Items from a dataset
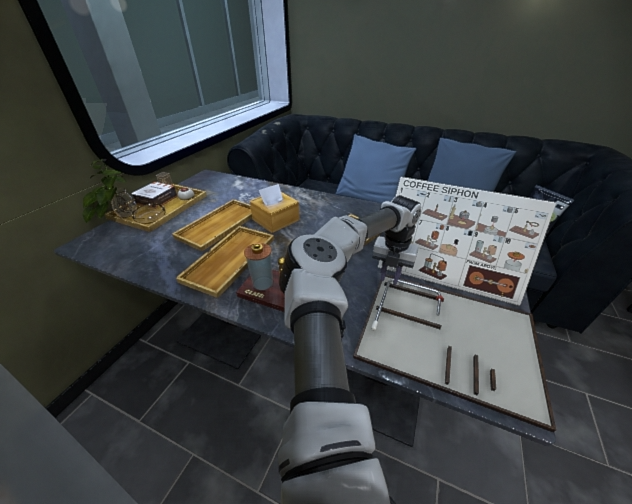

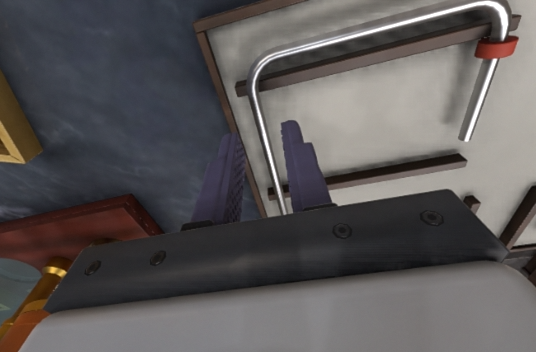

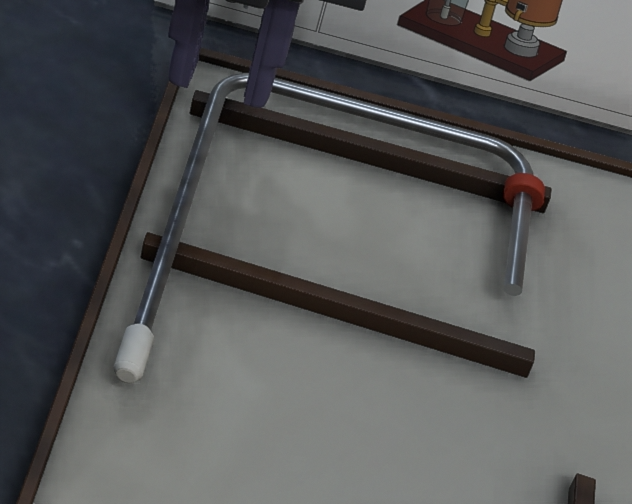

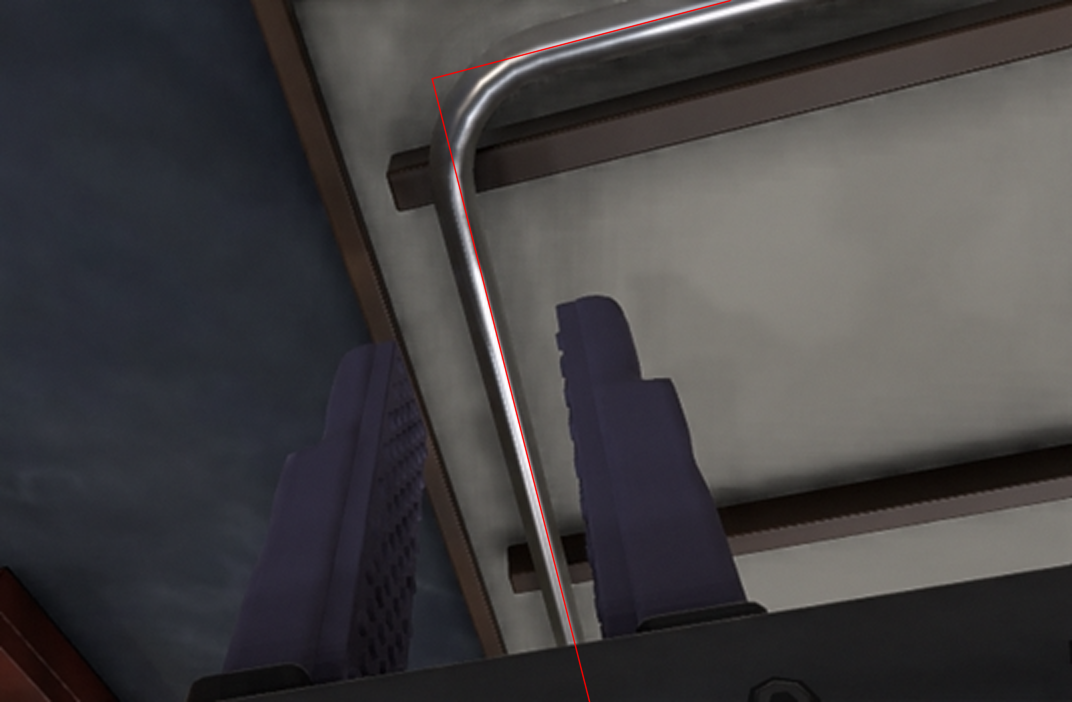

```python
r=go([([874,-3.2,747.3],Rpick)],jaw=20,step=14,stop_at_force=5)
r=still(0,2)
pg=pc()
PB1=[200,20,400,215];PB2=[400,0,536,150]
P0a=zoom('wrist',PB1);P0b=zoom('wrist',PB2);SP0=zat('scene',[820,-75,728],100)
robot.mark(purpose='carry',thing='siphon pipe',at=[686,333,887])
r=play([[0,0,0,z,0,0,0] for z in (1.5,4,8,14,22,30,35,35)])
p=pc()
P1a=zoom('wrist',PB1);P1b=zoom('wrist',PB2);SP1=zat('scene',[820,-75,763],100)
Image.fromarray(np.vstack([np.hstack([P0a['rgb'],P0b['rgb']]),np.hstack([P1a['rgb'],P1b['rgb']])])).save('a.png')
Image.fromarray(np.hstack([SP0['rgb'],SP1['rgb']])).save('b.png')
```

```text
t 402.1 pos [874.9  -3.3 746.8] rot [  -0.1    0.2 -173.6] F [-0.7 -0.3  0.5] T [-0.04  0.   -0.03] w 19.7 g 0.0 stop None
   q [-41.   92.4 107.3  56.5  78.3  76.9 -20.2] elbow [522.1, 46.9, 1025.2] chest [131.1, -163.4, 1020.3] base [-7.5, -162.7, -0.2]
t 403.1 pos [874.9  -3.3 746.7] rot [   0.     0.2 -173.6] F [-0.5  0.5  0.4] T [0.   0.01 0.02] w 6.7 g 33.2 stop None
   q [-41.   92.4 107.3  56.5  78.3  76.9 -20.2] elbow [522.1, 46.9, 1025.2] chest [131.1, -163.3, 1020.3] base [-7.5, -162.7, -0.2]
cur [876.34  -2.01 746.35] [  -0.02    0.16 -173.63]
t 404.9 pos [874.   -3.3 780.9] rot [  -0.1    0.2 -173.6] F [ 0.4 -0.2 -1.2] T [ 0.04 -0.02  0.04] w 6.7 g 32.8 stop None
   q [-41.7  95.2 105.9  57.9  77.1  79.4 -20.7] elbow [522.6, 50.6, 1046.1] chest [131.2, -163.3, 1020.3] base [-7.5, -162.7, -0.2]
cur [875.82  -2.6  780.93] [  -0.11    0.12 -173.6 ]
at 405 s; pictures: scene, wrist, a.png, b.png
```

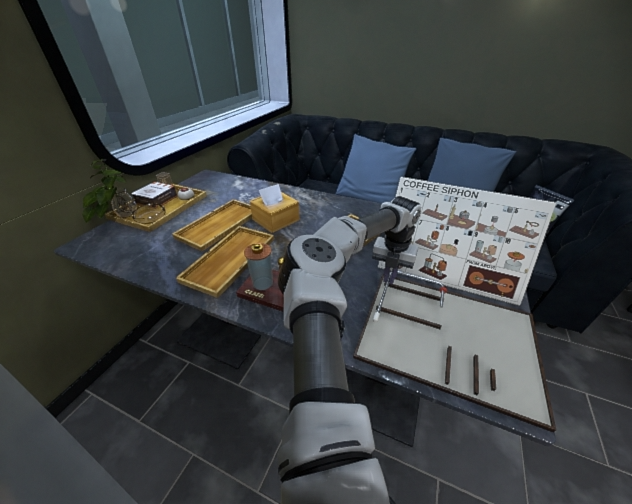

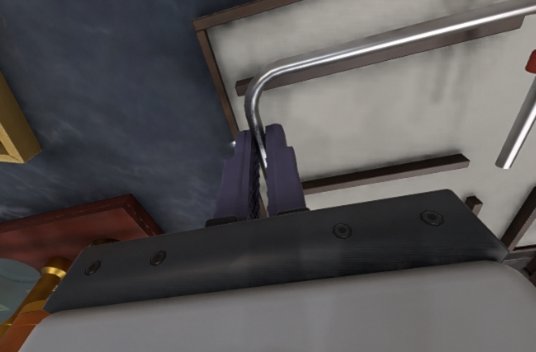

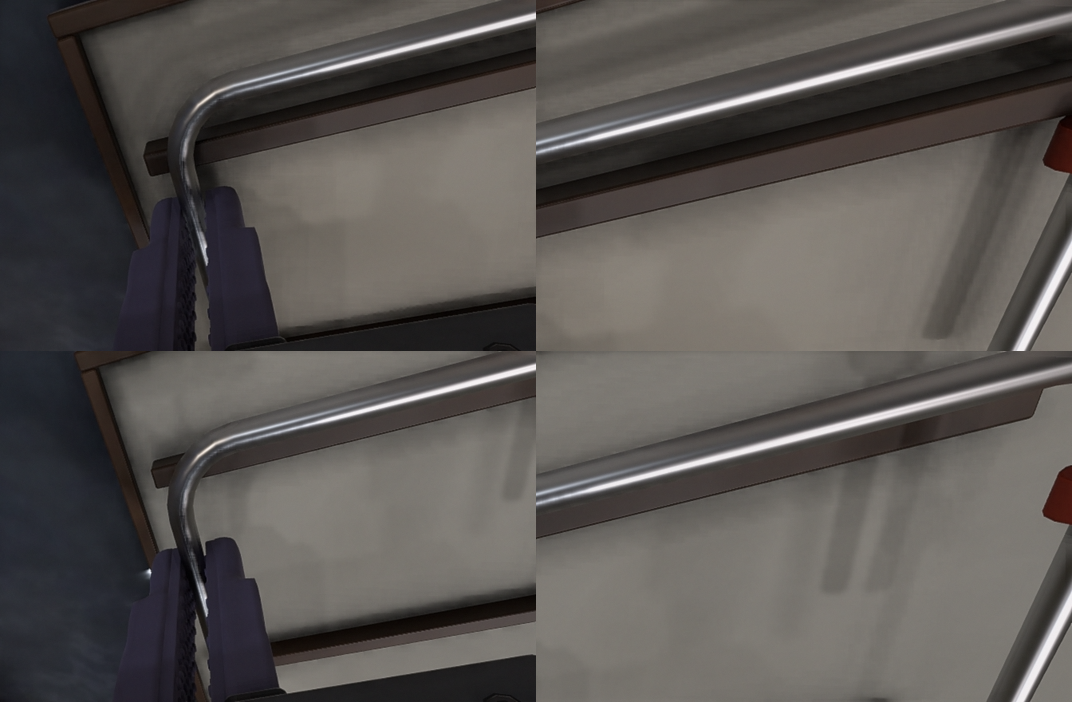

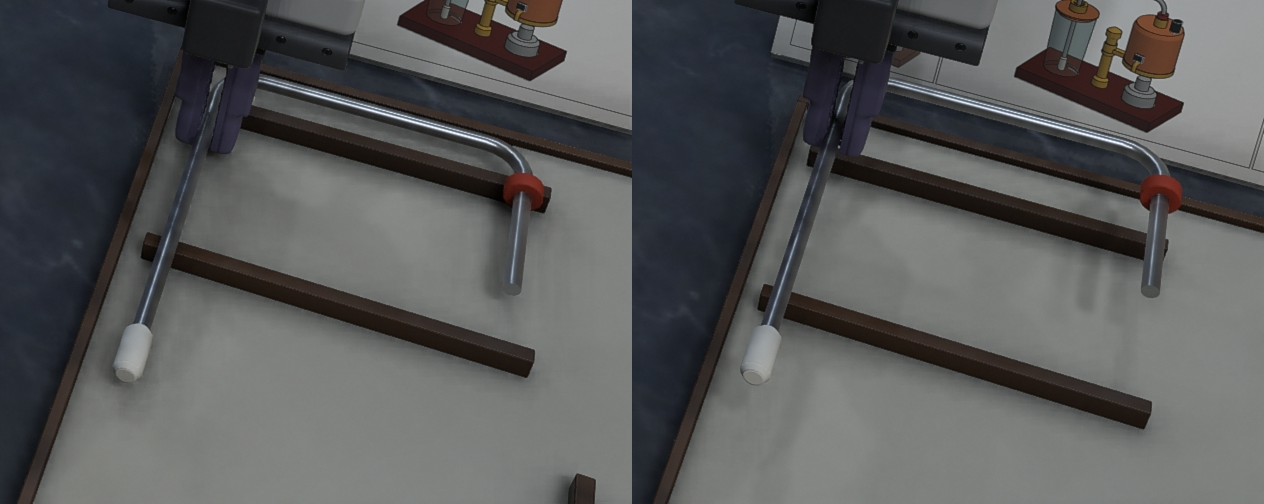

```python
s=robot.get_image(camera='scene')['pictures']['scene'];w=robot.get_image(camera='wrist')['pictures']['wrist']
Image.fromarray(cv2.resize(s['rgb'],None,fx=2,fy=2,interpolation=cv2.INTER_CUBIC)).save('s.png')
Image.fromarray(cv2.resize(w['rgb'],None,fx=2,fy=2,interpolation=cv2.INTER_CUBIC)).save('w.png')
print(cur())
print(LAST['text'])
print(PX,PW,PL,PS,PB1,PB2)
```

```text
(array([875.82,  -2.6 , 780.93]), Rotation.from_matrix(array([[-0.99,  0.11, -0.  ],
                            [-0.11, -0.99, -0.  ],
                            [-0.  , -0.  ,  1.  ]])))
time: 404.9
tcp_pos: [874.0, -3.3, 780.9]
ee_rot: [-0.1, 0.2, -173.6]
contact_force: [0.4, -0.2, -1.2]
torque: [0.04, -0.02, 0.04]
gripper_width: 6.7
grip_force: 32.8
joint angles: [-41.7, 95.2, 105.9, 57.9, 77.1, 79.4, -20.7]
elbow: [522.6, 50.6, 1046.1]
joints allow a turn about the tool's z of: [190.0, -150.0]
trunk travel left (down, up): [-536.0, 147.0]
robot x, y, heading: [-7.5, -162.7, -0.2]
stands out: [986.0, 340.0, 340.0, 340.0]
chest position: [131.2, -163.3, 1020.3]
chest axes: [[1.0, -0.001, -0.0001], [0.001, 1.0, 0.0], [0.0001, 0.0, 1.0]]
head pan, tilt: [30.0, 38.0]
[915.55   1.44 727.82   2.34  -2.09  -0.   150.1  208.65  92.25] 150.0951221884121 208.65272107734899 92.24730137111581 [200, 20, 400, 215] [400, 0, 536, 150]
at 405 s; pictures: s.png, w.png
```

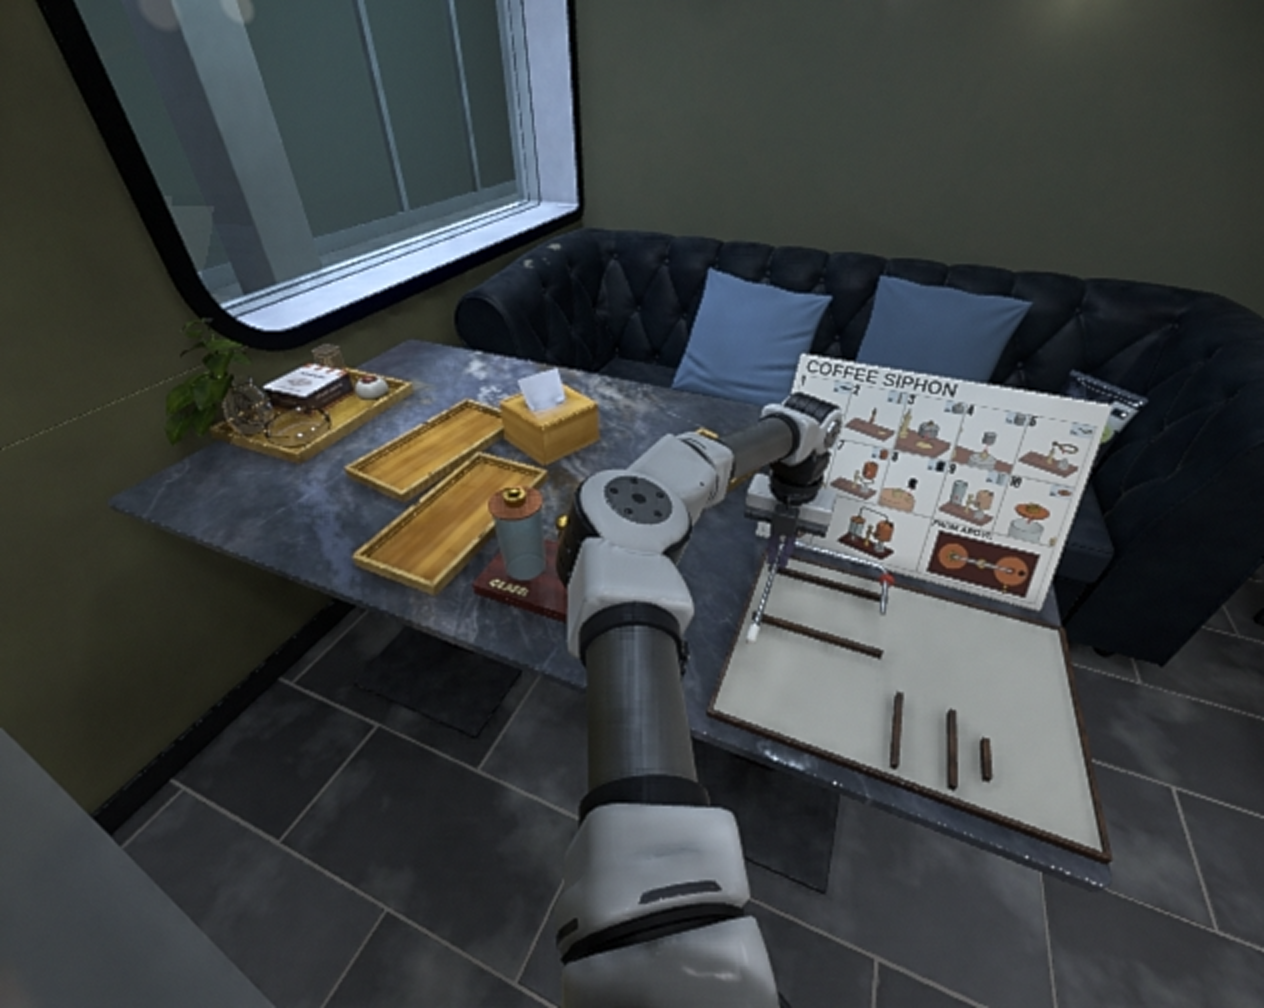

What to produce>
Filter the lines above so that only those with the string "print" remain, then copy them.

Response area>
print(cur())
print(LAST['text'])
print(PX,PW,PL,PS,PB1,PB2)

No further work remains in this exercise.